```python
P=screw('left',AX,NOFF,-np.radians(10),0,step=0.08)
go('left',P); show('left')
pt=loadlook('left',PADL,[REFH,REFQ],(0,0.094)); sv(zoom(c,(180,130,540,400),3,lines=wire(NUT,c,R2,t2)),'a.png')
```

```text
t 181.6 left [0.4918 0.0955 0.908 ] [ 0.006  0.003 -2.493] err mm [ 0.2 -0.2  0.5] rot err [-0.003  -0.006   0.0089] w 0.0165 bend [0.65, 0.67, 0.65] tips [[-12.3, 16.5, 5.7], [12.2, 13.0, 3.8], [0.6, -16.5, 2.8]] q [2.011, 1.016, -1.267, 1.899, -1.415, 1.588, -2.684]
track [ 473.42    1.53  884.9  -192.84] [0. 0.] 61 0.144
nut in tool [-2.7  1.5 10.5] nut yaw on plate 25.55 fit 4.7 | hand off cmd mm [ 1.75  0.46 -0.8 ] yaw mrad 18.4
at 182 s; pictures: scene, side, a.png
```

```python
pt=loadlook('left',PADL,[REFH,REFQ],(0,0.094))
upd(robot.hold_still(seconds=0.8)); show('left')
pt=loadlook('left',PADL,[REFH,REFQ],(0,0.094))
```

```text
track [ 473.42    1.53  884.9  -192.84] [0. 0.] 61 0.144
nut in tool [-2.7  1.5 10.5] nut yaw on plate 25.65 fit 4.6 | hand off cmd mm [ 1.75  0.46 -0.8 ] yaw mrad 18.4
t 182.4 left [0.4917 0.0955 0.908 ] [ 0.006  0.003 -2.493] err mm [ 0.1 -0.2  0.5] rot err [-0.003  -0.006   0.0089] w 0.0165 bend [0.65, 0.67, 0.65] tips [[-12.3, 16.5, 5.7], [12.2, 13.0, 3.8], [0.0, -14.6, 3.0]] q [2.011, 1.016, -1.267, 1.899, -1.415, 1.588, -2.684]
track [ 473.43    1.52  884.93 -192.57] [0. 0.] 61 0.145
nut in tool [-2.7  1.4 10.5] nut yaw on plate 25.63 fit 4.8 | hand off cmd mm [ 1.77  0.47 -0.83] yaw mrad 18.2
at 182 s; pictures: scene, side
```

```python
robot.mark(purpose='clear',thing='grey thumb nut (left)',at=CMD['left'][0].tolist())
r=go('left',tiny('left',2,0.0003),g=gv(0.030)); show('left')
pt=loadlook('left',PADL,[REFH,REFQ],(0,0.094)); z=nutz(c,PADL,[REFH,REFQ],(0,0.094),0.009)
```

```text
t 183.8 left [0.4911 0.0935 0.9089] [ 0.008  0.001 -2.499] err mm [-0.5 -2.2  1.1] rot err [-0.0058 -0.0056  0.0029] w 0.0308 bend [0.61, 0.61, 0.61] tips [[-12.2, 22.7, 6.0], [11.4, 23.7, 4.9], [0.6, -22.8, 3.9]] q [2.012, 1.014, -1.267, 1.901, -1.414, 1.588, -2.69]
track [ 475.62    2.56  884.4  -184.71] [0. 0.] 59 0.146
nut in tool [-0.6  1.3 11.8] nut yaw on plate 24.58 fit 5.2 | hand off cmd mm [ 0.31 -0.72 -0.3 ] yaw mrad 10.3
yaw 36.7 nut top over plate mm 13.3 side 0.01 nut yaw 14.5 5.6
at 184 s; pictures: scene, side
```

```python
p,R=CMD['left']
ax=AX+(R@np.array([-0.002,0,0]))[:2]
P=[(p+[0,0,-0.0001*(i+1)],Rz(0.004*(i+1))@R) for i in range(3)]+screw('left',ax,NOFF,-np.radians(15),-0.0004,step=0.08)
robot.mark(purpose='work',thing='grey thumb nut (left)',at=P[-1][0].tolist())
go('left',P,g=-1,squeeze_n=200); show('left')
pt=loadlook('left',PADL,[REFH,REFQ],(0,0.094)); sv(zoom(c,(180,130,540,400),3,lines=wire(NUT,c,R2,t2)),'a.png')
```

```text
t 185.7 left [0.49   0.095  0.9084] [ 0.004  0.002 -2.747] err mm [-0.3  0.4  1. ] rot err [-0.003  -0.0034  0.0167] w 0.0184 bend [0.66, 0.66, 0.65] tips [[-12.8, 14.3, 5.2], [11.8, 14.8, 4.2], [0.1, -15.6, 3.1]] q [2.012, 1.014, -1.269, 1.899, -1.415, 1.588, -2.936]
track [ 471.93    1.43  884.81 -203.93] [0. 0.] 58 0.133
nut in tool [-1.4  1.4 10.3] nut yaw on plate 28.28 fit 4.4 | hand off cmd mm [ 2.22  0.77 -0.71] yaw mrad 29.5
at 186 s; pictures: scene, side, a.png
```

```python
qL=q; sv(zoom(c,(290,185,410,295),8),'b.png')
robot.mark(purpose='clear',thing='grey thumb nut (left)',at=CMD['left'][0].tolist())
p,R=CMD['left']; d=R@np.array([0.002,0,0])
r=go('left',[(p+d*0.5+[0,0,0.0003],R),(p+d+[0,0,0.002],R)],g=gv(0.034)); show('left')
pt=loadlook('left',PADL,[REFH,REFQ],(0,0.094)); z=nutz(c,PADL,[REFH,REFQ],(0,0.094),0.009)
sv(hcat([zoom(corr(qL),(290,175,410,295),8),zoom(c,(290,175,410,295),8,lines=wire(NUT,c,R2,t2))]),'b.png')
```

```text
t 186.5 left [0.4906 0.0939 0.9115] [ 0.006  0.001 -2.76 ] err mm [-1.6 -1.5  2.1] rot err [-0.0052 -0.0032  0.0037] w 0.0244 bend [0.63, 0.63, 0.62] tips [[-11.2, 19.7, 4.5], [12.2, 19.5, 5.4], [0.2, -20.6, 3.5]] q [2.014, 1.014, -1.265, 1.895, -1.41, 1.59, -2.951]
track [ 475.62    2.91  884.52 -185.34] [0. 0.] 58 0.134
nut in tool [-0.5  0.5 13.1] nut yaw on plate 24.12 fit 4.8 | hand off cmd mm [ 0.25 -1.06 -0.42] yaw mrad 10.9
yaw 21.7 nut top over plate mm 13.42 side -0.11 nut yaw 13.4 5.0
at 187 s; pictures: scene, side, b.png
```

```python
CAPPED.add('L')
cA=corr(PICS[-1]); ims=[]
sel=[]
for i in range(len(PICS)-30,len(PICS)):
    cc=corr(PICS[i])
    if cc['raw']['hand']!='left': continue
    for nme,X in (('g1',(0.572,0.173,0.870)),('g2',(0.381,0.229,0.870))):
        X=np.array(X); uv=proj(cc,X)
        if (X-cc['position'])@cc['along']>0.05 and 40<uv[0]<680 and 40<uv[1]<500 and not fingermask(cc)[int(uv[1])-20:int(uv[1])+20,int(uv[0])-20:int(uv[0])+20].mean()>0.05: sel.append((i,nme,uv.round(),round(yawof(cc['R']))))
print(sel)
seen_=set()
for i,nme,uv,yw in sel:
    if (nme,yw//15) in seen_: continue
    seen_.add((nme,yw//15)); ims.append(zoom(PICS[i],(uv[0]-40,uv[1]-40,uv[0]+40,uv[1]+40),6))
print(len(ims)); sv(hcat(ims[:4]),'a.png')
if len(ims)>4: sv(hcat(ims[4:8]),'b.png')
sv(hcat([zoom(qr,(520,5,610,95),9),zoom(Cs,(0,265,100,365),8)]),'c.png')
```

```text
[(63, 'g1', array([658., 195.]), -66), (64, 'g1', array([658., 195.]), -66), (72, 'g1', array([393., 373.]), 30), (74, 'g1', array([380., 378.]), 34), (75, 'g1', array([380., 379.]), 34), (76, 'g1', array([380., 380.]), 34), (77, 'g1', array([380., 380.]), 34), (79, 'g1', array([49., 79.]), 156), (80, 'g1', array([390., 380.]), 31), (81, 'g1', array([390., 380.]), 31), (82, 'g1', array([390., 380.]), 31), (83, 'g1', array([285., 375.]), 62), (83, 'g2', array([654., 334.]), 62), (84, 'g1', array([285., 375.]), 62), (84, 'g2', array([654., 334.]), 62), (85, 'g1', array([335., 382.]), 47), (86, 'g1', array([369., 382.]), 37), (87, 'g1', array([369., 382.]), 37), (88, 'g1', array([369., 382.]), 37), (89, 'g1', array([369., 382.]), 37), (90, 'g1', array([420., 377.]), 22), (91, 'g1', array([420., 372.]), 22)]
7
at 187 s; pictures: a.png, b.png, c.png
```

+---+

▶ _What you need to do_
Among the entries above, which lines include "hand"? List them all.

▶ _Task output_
nut in tool [-2.7  1.5 10.5] nut yaw on plate 25.55 fit 4.7 | hand off cmd mm [ 1.75  0.46 -0.8 ] yaw mrad 18.4
nut in tool [-2.7  1.5 10.5] nut yaw on plate 25.65 fit 4.6 | hand off cmd mm [ 1.75  0.46 -0.8 ] yaw mrad 18.4
nut in tool [-2.7  1.4 10.5] nut yaw on plate 25.63 fit 4.8 | hand off cmd mm [ 1.77  0.47 -0.83] yaw mrad 18.2
nut in tool [-0.6  1.3 11.8] nut yaw on plate 24.58 fit 5.2 | hand off cmd mm [ 0.31 -0.72 -0.3 ] yaw mrad 10.3
nut in tool [-1.4  1.4 10.3] nut yaw on plate 28.28 fit 4.4 | hand off cmd mm [ 2.22  0.77 -0.71] yaw mrad 29.5
nut in tool [-0.5  0.5 13.1] nut yaw on plate 24.12 fit 4.8 | hand off cmd mm [ 0.25 -1.06 -0.42] yaw mrad 10.9
    if cc['raw']['hand']!='left': continue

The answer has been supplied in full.